Por outro lado comparar percentagens é enganador já que 1% do PIB holandês, por ex., pode permitir comprar 1000 aviões de um certo tipo, e 1% do nosso PIB só dar para 50…

Finalmente é necessário estar atento para ver se as contas não estão viciadas pois, e também como ex., o Governo português é useiro e vezeiro em incluir os gastos da GNR nas contas da defesa…

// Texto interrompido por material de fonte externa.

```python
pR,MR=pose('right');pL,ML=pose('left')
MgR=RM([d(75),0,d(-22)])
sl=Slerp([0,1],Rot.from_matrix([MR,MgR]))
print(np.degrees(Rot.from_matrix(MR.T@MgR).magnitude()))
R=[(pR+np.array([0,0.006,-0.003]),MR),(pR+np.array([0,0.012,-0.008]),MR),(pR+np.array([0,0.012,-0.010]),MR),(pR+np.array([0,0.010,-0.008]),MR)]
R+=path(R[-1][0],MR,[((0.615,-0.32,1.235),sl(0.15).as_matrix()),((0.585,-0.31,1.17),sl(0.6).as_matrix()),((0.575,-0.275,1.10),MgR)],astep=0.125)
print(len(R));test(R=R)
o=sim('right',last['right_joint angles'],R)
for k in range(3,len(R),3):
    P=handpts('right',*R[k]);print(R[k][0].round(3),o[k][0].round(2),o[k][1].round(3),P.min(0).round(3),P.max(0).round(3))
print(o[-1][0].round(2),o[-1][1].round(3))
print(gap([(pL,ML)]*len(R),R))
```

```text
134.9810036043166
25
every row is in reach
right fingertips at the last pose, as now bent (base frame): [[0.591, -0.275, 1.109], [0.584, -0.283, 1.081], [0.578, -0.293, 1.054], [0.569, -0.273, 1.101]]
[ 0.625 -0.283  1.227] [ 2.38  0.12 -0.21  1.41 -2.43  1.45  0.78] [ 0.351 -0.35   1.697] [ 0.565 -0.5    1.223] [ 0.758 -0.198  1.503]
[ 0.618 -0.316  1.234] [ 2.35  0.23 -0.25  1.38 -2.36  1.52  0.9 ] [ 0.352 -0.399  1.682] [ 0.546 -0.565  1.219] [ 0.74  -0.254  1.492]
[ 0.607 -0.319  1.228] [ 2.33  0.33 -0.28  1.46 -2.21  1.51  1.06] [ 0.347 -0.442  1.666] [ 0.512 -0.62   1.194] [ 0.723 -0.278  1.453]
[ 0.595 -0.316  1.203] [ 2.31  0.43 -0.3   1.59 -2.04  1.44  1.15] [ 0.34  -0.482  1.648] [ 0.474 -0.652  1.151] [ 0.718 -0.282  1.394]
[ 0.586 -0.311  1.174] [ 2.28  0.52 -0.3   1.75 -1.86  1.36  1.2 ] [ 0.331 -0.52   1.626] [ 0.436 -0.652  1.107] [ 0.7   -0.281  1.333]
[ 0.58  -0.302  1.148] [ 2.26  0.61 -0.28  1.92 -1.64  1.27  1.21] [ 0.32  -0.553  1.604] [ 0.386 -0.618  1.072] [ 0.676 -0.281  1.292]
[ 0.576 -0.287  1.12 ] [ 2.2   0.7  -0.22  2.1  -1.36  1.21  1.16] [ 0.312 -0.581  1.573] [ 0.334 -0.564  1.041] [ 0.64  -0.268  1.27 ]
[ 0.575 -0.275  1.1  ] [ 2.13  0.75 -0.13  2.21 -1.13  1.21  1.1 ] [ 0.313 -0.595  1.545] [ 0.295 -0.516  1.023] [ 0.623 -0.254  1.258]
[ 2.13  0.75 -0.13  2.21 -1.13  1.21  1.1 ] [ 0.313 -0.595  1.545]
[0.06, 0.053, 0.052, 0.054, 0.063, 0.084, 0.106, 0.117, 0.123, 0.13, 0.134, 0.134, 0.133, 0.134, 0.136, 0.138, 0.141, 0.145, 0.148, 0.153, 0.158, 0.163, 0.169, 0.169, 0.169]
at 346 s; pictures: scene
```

Quanto à questão da “austeridade ser para todos” há que dizer claramente que, em primeiro lugar, as FAs não têm qualquer responsabilidade na crise, não andaram a desbaratar dinheiro, não usufruíram de prebendas, não andaram metidos em corrupções medonhas, nem se endividaram para além do que podiam pagar (vão pedir contas a quem tem culpas no cartório, primeiro…);

E quanto a apertar o cinto já o andam a fazer vai para 20 anos enquanto o resto do país folgava como cigarra, com os responsáveis políticos em destaque! Por isso não venham dizer que a austeridade tem que ser para todos (insinuando nas entrelinhas), pois as FAs estão fartinhas de dar para este peditório (e nunca se eximiram a fazê-lo, nem nunca pediram excepções à lei) – quando mais alguém as igualar que atire a primeira pedra!

*****

Segundo capítulo do “Corpo”.

Por outro lado os ataques à condição militar e ao “Ethos” da IM têm – se sucedido no tempo e são devastadores. ´Trata-se de uma agressão constante, que vai acumulando uma revolta surda e que transformará, brevemente, a tropa num fardo inútil. A desconsideração é vasta.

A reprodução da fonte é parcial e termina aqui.